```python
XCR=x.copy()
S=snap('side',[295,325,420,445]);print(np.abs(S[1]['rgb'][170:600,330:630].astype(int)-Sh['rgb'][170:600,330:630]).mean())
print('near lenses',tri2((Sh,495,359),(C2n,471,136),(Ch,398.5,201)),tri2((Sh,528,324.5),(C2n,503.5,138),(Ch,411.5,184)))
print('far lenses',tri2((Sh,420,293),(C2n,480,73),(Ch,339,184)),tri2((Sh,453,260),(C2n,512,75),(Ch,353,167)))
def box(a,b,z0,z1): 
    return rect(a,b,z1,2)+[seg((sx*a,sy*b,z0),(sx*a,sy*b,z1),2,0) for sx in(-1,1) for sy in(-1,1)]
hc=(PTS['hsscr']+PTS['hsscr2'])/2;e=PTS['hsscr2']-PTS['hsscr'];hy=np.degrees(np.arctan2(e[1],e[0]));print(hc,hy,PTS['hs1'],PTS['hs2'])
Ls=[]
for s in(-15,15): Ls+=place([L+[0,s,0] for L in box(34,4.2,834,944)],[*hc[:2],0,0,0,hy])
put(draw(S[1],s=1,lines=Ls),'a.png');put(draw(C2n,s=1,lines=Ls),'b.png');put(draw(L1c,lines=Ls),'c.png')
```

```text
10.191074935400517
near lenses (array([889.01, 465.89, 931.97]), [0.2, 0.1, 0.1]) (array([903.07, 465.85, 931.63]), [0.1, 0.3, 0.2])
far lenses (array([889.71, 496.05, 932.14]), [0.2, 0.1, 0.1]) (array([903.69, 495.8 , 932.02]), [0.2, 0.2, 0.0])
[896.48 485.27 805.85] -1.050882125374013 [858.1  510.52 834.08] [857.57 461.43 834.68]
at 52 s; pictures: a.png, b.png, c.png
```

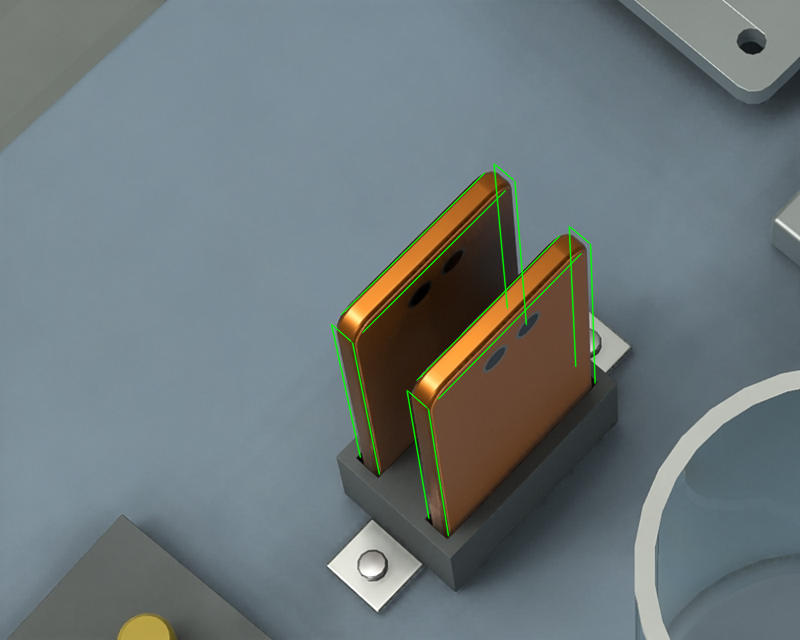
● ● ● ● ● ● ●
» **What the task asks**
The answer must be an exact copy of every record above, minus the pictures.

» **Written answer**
```python
XCR=x.copy()
S=snap('side',[295,325,420,445]);print(np.abs(S[1]['rgb'][170:600,330:630].astype(int)-Sh['rgb'][170:600,330:630]).mean())
print('near lenses',tri2((Sh,495,359),(C2n,471,136),(Ch,398.5,201)),tri2((Sh,528,324.5),(C2n,503.5,138),(Ch,411.5,184)))
print('far lenses',tri2((Sh,420,293),(C2n,480,73),(Ch,339,184)),tri2((Sh,453,260),(C2n,512,75),(Ch,353,167)))
def box(a,b,z0,z1): 
    return rect(a,b,z1,2)+[seg((sx*a,sy*b,z0),(sx*a,sy*b,z1),2,0) for sx in(-1,1) for sy in(-1,1)]
hc=(PTS['hsscr']+PTS['hsscr2'])/2;e=PTS['hsscr2']-PTS['hsscr'];hy=np.degrees(np.arctan2(e[1],e[0]));print(hc,hy,PTS['hs1'],PTS['hs2'])
Ls=[]
for s in(-15,15): Ls+=place([L+[0,s,0] for L in box(34,4.2,834,944)],[*hc[:2],0,0,0,hy])
put(draw(S[1],s=1,lines=Ls),'a.png');put(draw(C2n,s=1,lines=Ls),'b.png');put(draw(L1c,lines=Ls),'c.png')
```

```text
10.191074935400517
near lenses (array([889.01, 465.89, 931.97]), [0.2, 0.1, 0.1]) (array([903.07, 465.85, 931.63]), [0.1, 0.3, 0.2])
far lenses (array([889.71, 496.05, 932.14]), [0.2, 0.1, 0.1]) (array([903.69, 495.8 , 932.02]), [0.2, 0.2, 0.0])
[896.48 485.27 805.85] -1.050882125374013 [858.1  510.52 834.08] [857.57 461.43 834.68]
at 52 s; pictures: a.png, b.png, c.png
```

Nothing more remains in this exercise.